A infecção pelo HIV causa repercussões psíquicas que, além de ser uma doença grave, fatal e incurável, que coloca o indivíduo contaminado face a face com a possibilidade da morte, a epidemia da AIDS causa reações violentas de discriminação e exclusão social, tocando em uma série de tabus da sociedade. Isso torna os sintomas depressivos e os episódios de depressão muito freqüentes nos portadores do vírus HIV, em geral variando de 22% a 45% da população total, sendo um pouco maior em indivíduos HIV positivos.

Além de todos os efeitos conhecidos da depressão sobre o sistema imunológico, os pacientes deprimidos aderem menos ao tratamento anti-retroviral, ocasionando uma progressão da doença e aumento da mortalidade decorrente da AIDS. Pode-se concluir então que o diagnóstico adequado, assim como o tratamento das reações de estresse, dos sintomas depressivos e dos episódios de depressão em pacientes infectados pelo HIV, ocasiona uma melhora na qualidade de vida, além de uma melhor evolução da doença.

Os dados do estudo sugerem ainda que, apesar da prevalência de depressão ao longo da vida ser alta nessa população, a maioria das mulheres não apresentou episódios depressivos recorrentes. É importante frisar que a literatura descreve que a recorrência de episódios se deve cada vez menos a fatores de estresse, acontecendo mais espontaneamente, sem um fator desencadeante bem definido. Logo, o mais provável é que as pacientes avaliadas apresentaram ou estão apresentando o seu primeiro episódio de depressão, sendo que uma recorrência futura é sempre possível. A grande parte das mulheres estudadas, 48%, apresentou ao menos um episódio de depressão previamente, sendo que apenas 22,4% chegaram a essa situação antes do diagnóstico.

Perspectivas futuras

Os resultados encontrados na pesquisa ressaltam a importância de uma adequada assistência psiquiátrica e psicológica para as mulheres, não apenas para o tratamento, mas também para a prevenção dos episódios depressivos. Além disso, fica evidente a importância de novas investigações sobre o tema, não apenas pela alta prevalência de transtornos depressivos encontrada, mas também pelos possíveis desdobramentos que a depressão pode ter sobre a qualidade de vida dessas pacientes, assim como sobre a evolução da infecção pelo HIV.

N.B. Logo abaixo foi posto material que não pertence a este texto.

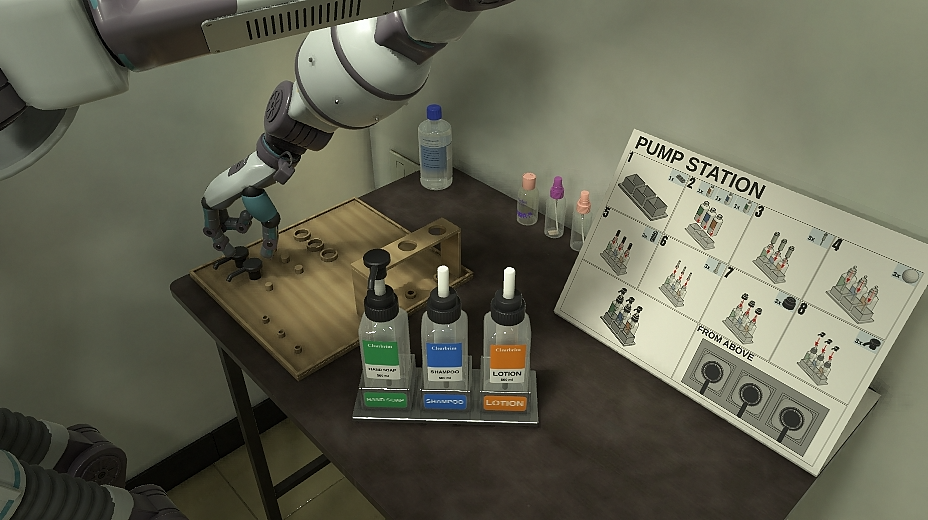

Outro ponto levantado, este da prática clínica de Melo, vem da percepção de que vários pacientes iniciam quadros de depressão após sofrerem preconceito em ambiente de trabalho. Essas pessoas desenvolvem depressões moderadas e graves associadas à fobia de encontrar pessoas do ambiente de trabalho e inclusive de passar em frente ao local do emprego, e ficam afastadas, recebendo benefícios pelo INSS, e não podendo retornar a atividades produtivas. O preconceito ainda é muito grande, e Melo atenta para o fato de que a mídia divulga isso muito pouco, passando a idéia de que, pelo fato de existir tratamento para AIDS, os portadores do HIV estão vivendo bem. É claro que a qualidade de vida melhorou muito após o surgimento do coquetel, mas ao mesmo tempo as dificuldades psicossociais continuam, em especial a relação entre o preconceito no ambiente de trabalho e o desenvolvimento de quadros depressivos graves, abrindo toda uma gama nova de pesquisas.